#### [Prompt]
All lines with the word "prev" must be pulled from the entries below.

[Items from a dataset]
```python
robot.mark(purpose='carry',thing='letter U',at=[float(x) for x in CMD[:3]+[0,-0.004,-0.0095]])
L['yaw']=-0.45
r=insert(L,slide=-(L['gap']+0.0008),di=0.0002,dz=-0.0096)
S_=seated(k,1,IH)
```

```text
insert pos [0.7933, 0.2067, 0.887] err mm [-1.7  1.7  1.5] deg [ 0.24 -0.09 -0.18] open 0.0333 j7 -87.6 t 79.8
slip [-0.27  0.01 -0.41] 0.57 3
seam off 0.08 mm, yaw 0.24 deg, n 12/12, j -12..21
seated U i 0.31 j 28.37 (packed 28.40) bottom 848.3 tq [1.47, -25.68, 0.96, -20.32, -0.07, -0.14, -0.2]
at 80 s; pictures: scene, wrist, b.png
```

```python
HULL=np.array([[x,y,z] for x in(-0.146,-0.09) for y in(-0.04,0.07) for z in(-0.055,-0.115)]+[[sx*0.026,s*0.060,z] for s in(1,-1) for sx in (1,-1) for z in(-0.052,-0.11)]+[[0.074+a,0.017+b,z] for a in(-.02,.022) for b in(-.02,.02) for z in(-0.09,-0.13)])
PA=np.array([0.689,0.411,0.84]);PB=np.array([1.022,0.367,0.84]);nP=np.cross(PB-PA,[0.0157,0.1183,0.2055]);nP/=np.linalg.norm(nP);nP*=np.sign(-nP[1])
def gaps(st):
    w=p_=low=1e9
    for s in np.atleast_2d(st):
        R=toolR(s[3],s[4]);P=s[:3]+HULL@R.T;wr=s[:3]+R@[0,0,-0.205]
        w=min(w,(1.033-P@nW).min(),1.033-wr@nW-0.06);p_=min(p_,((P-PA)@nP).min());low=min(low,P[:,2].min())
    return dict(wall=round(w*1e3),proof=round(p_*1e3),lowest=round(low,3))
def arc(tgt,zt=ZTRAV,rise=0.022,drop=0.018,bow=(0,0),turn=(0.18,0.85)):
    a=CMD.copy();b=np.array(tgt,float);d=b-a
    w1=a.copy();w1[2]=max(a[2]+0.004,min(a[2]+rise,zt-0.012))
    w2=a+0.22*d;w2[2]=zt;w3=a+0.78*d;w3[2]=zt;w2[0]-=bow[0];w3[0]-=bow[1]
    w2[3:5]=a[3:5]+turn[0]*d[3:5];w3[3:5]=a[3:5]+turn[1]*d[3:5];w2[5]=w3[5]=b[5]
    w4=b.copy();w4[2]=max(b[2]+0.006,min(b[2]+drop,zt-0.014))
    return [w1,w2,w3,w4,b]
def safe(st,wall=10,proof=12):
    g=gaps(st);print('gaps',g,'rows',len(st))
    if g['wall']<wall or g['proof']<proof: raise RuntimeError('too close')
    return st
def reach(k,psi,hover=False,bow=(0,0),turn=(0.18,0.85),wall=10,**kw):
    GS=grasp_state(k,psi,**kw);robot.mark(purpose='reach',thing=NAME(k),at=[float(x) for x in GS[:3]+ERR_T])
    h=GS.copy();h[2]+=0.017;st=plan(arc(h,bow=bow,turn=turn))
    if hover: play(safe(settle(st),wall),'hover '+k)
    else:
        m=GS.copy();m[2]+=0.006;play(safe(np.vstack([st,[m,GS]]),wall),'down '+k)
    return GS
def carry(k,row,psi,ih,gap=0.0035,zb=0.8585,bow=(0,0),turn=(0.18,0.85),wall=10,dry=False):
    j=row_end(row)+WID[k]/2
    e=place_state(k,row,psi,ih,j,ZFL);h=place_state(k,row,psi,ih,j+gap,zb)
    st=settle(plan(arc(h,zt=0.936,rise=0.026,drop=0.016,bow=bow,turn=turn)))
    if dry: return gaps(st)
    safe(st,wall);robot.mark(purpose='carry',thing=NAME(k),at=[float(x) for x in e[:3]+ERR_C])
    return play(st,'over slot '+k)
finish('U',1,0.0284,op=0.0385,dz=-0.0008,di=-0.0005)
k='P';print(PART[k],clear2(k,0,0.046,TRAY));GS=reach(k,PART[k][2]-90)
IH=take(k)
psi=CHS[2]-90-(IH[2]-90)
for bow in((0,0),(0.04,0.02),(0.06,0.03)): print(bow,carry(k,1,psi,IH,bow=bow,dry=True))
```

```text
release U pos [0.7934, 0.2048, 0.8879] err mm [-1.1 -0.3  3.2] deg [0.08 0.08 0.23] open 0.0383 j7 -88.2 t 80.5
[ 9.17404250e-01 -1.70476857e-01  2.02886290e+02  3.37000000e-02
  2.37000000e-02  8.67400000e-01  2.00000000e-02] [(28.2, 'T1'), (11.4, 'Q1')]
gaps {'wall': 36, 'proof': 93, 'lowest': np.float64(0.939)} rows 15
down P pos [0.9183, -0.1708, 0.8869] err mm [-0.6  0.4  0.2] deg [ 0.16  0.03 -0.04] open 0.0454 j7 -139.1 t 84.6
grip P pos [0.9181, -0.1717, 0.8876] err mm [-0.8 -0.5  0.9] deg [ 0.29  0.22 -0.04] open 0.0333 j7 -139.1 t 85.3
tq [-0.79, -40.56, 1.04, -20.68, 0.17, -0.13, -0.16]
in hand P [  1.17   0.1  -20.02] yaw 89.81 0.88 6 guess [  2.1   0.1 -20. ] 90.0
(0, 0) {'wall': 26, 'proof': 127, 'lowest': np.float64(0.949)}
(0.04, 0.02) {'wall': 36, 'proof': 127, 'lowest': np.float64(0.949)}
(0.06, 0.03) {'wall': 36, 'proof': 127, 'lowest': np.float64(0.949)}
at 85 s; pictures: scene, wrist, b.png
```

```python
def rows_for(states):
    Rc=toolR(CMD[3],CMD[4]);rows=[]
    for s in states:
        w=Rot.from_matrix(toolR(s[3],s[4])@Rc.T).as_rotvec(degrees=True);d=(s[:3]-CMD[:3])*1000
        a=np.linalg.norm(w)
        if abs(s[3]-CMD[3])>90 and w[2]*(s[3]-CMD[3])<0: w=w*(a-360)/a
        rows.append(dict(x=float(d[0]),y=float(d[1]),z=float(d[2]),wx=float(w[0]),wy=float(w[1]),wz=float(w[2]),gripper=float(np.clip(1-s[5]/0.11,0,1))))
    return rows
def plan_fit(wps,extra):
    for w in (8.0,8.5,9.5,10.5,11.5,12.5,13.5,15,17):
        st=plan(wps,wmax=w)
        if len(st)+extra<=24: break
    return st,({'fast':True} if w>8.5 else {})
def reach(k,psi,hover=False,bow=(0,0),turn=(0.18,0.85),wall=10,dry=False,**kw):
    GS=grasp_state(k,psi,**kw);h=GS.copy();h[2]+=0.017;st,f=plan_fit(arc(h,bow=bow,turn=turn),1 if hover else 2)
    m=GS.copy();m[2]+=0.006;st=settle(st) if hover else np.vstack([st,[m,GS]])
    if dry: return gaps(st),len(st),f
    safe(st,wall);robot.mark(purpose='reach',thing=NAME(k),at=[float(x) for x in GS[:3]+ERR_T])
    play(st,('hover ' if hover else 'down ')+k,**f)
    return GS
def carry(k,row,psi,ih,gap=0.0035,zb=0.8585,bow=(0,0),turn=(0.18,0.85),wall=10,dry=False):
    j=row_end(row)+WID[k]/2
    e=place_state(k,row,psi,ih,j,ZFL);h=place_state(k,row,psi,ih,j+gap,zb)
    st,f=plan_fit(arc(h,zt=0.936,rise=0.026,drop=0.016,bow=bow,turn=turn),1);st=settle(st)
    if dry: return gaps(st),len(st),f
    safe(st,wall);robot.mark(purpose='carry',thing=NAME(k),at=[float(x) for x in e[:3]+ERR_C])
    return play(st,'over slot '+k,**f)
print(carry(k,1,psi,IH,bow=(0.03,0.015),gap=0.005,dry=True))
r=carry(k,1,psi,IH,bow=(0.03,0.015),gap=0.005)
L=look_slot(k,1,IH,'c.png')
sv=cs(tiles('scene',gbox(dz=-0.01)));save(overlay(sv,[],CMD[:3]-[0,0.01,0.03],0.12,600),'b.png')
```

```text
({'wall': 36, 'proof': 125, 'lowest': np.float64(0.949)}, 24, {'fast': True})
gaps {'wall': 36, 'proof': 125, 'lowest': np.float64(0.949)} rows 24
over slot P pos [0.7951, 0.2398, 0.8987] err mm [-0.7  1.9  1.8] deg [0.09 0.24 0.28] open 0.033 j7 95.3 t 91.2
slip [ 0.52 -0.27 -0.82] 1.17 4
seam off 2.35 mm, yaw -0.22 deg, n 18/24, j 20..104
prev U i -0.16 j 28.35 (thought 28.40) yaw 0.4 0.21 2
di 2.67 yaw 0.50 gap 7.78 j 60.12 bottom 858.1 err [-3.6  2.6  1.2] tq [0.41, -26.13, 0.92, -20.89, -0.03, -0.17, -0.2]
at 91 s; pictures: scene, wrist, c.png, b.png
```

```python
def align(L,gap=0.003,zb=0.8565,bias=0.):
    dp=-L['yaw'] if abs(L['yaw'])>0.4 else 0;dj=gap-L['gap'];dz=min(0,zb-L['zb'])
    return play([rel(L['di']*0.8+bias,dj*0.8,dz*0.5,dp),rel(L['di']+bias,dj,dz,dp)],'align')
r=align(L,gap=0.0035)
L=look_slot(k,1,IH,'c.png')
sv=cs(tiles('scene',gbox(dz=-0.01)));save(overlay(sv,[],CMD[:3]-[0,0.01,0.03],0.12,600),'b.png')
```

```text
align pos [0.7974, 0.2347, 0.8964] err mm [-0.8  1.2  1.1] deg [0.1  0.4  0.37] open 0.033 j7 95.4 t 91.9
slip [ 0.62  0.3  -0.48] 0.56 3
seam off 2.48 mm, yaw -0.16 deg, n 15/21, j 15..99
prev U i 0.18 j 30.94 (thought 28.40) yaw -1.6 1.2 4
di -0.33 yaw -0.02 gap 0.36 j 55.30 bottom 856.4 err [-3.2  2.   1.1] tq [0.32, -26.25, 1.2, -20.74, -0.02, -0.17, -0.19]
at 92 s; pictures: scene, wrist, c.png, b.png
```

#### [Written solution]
prev U i -0.16 j 28.35 (thought 28.40) yaw 0.4 0.21 2
prev U i 0.18 j 30.94 (thought 28.40) yaw -1.6 1.2 4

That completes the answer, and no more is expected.